This skill teaches everyday data transformations using practical functional patterns: arrays, objects, grouping, aggregation, and null-safe access. It presents imperative examples then shows clearer, composable functional alternatives and honest trade-offs. The focus is on patterns that work in real TypeScript/Node.js projects, with fp-ts where it adds value.

How this skill works

The content inspects common tasks — map/filter/reduce, pick/omit/merge, deep merge, immutable updates, data normalization, grouping/aggregation, and null-safe access — and shows how to replace loops and mutation with expressive, composable functions. It illustrates utilities and fp-ts helpers (Option, Array, pipe) to make transformations safer and easier to test.

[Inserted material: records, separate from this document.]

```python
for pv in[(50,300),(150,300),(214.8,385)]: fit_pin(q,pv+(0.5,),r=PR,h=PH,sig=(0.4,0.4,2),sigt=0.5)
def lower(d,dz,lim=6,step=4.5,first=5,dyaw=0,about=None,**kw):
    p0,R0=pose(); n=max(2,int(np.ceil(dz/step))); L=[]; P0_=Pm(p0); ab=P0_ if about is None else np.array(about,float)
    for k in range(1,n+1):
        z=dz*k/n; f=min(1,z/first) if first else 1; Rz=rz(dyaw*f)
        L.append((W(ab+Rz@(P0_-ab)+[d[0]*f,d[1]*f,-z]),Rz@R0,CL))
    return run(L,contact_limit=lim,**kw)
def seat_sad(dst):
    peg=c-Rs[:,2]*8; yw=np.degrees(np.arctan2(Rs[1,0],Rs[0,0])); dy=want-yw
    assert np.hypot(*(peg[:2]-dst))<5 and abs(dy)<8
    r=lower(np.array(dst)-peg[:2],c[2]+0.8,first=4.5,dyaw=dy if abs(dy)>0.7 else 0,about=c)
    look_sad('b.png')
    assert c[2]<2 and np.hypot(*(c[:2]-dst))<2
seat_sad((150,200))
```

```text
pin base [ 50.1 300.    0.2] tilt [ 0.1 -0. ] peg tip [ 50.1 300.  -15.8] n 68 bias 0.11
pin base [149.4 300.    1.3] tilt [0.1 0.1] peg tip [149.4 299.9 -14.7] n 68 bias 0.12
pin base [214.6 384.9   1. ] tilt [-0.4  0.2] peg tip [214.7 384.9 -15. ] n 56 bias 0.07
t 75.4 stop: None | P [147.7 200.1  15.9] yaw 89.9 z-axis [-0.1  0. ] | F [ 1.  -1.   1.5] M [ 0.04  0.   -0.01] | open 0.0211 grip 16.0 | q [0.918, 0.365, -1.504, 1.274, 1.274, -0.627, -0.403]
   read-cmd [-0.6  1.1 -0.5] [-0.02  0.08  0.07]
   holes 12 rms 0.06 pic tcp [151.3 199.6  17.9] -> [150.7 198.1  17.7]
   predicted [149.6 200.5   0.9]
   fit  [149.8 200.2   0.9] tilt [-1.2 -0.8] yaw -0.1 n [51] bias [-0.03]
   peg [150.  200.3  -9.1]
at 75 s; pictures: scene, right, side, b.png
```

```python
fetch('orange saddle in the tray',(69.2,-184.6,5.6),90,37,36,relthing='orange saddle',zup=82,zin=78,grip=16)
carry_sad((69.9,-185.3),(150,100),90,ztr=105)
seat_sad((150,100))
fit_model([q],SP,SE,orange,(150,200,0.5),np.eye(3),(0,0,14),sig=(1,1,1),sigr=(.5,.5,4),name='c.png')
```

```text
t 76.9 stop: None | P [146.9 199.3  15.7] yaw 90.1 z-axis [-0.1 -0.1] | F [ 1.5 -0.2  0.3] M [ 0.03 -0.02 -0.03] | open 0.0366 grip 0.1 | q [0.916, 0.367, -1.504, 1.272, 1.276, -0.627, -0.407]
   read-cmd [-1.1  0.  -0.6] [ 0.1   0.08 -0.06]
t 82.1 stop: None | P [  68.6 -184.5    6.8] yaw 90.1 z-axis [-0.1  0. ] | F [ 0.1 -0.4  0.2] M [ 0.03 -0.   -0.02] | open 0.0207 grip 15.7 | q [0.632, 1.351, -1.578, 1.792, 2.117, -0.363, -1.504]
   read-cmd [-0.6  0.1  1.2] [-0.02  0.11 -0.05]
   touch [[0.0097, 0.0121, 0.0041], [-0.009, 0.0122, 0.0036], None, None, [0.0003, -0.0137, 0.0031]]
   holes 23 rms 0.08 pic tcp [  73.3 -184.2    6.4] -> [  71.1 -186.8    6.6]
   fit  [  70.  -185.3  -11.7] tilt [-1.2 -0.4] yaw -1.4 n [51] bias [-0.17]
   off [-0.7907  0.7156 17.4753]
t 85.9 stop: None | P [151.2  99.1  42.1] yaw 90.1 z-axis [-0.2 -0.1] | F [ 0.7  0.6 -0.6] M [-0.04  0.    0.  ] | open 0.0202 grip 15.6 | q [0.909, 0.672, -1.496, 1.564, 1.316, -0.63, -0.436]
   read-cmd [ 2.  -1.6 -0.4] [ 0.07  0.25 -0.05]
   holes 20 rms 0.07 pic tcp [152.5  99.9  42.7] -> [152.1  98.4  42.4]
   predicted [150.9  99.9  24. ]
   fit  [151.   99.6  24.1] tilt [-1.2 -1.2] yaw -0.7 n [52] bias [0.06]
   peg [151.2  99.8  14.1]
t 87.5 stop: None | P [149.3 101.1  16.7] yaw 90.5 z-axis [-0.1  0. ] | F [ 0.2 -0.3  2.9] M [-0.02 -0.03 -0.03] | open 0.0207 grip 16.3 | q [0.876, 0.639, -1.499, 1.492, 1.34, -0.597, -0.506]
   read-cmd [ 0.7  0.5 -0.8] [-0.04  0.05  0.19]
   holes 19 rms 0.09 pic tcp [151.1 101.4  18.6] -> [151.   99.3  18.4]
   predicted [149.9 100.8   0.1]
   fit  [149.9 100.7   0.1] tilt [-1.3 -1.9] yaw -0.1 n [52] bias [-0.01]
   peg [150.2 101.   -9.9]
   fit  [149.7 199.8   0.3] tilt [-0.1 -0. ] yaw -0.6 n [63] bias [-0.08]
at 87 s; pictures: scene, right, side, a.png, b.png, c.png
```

Each pattern includes concise examples and when each approach is preferable.

When to use it

  • Transform arrays (map/filter/reduce) for clear, single-responsibility steps.
  • Reshape objects (pick/omit/merge) when removing sensitive fields or combining defaults.
  • Normalize API responses into flat indexed state for efficient lookups and caching.
  • Perform grouping and aggregation to compute summaries from lists of records.
  • Apply null-safe access or Option types when nested values may be missing.
  • Use fp-ts utilities when composition, type-safety, and error handling matter.

Best practices

  • Prefer small, named functions for predicates and transforms to improve reuse and readability.
  • Use spread and simple merge for shallow defaults; use targeted deep merge utilities for nested configs.
  • Normalize server responses into byId/allIds shape to simplify updates and references.
  • Favor immutable updates; adopt helper functions or libraries (immer, lenses) for deep nesting.
  • Introduce Option/TaskEither from fp-ts for explicit null handling and async error flow.

Example use cases

  • Convert raw API orders into normalized state with orders, customers, and products indices.
  • Filter and map user lists to produce sorted lists of active premium customer names.
  • Sanitize objects before logging by omitting sensitive keys with a reusable omit utility.
  • Merge user settings with defaults and apply deep overrides for nested configuration.
  • Safely access first element or lookup by index using fp-ts Option to avoid runtime errors.

FAQ

For very simple loops or one-off sums the imperative form can be succinct and readable; prefer functional when you need composition, reuse, or clearer intent.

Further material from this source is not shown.